We log into our dashboard and see the snapshot posted above.

Let’s Break This Down Step by Step

First up, we see that the default time period is for the last 30 days when we log into Google Analytics. Let’s change this to compare year over year for the past years for This can easily be changed and as you have more data on your web property you want to look at monthly or yearly blocks of time. By analyzing year over year for an extended period it’s possible to better understand traffic trends from a big picture view.

year over year google analytics example |

Next, we start to see where our true work lies. While we have 10K Unique Visitors (500% jump from previous year) that spent an average of 2:18 on the site (down almost 50% compared to previous year). However, our Bounce Rate is at a whopping 75%. The Pages per Visit shows 1.75, so this starts to suggest that most of our traffic is reading just one page and leaving – which is very typical for a blog style website like

Note: If the visit duration were less than 15 seconds, it would suggest that the user is finding absolutely no value on that page. This is somewhat good news.

So, users are finding value on one page (most likely) but they are not digging into other content on the site. This is bad news.

On a bright note, the new visitors make up almost 89% of the traffic. However, the trendline icon to the left shows this being pretty consistent over the last month, so we are not really growing – at least in the last month – again, a reason why we would want to look at month over month for a last year or so.

What we know about site performance from this very quick snapshot:

  1. The site pulls in fresh visitors. (75% of traffic is New Visitors)
  2. They read about a page or so. (Average Pages/Visit is 1.75)
  3. We fail to get them to look at different parts of the site. (Bounce Rate is consistently 75%)

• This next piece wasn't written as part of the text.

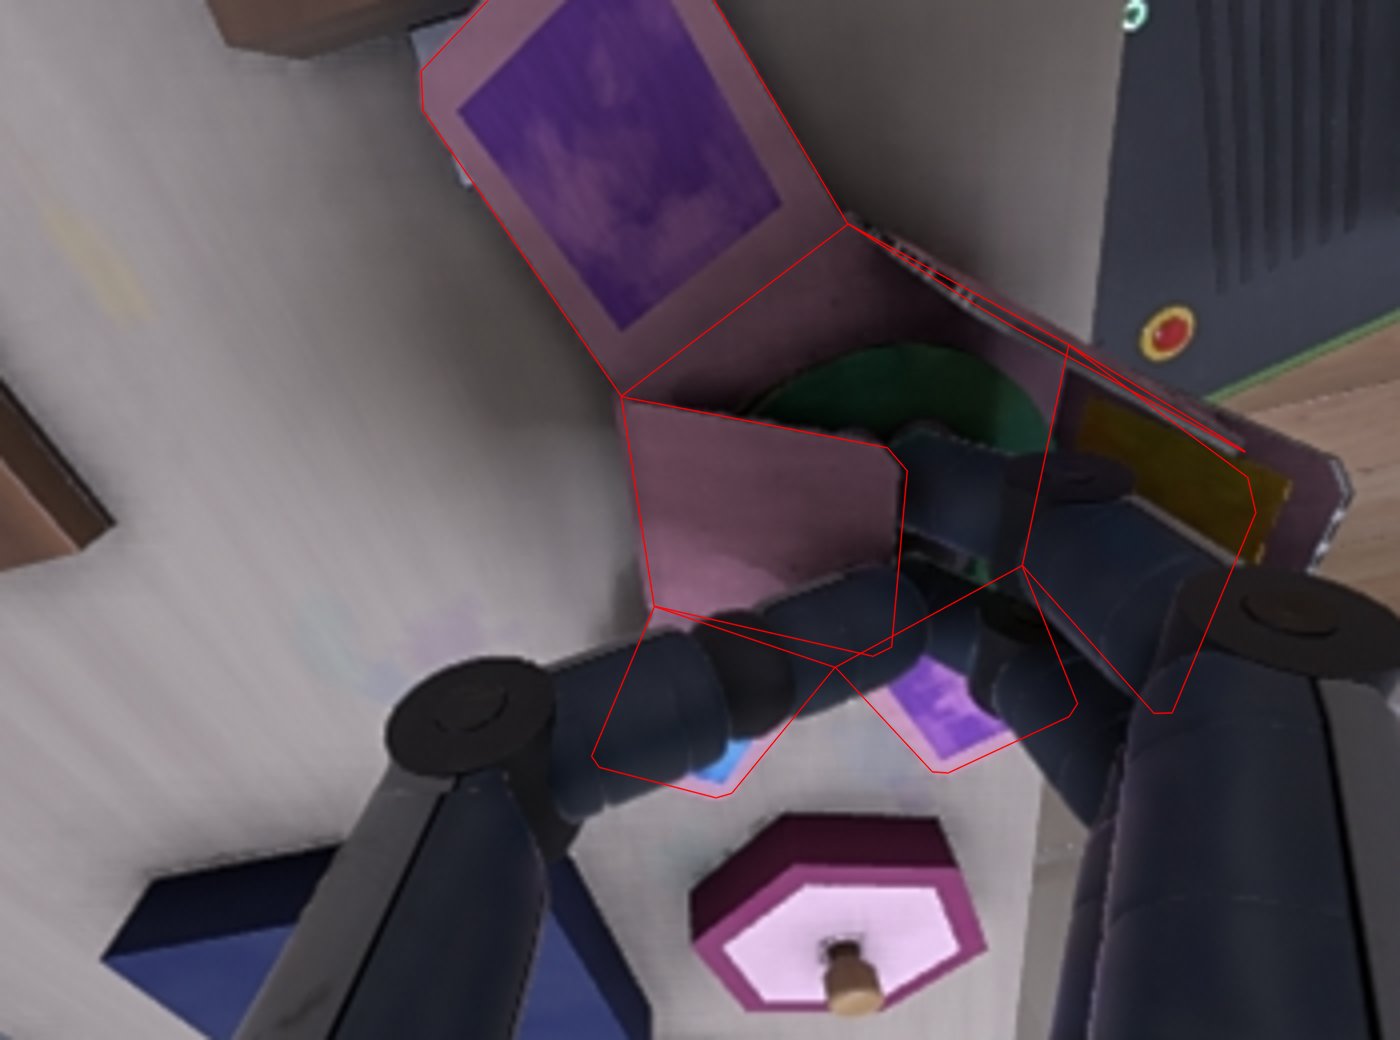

Now, we have a better idea of what the problems are. Not unlike a patient who shows up at the hospital with a high fever and weird skin color, we have to start running more tests to better understand where the problems lie with our web property.

Key Takeaway: The above example shows what has happened on our digital property. However, it does nothing to explain why it happened. Why is our Bounce Rate so ridiculously high? How come 9 out of 10 users are new? Why do they only find one page valuable? Finally, implicit in all of this is the time frame of yearly data sets. We are discovering clues but no real culprits.